—Ah, sia lodato il cielo, Falamonica! Siete voi, proprio voi, in carne ed ossa!
—E nervi, per stringerti il nodo alla gola, assassino!—rispose il
Falamonica, guardandolo a squarciasacco.
Il Picchiasodo entrò in mezzo al discorso.
—Furfante!—diss'egli, aggrottando le ciglia o ingrossando la voce.—Così hai risposto alle mie amorevolezze per te?
—Scusate, padron mio riverito;—rispose il Maso, facendo faccia tosta;—ero prigione, ma non già sulla parola, nel campo vostro. Sono fuggito, per tornarmene quassù, a fare il debito mio di finarino e di soldato. C'è la storia del pozzo, lo capisco; ma il pozzo era poco profondo, e difatti, ecco qua il Falamonica, più sano, e credo anche meglio pasciuto di prima, mentre io non ho più messo altro in corpo, dopo la vostra ultima minestra. Messere Anselmo, fatemi impiccare, se ciò vi dà gusto e se è necessario alla vostra felicità; ma ditemi in grazia una cosa: ne' miei panni, ieri, che cosa avreste fatto voi?

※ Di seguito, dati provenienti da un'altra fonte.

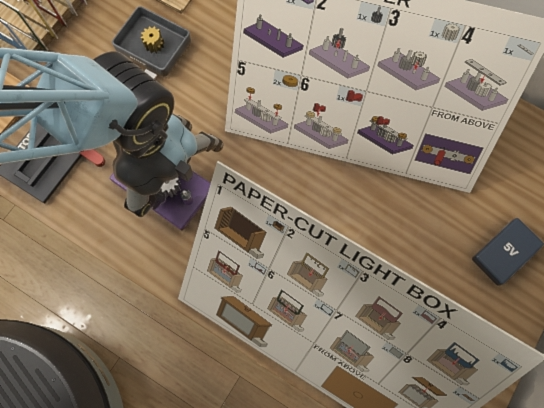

—Si domanda? Avrei dato fuoco alla baracca ed al campo;—rispose il Picchiasodo alzando la spalle e facendo cipiglio, per nascondere un sorriso che gli spuntava già sotto i baffi.—Dal resto,—aggiunse,—siccome io non ero ne' tuoi panni, ieri, non vorrei esserci oggi per tutto l'oro del mondo.
—Già, capisco;—borbottò il Maso;—puzzano d'impiccato un miglio lontano.
—Torniamo a noi,—ripigliò il Picchiasodo,—e sbrighiamo anzitutto quell'altro.
—Messere,—disse il Falamonica sottovoce al padrone,—sapete che la bombarda è carica.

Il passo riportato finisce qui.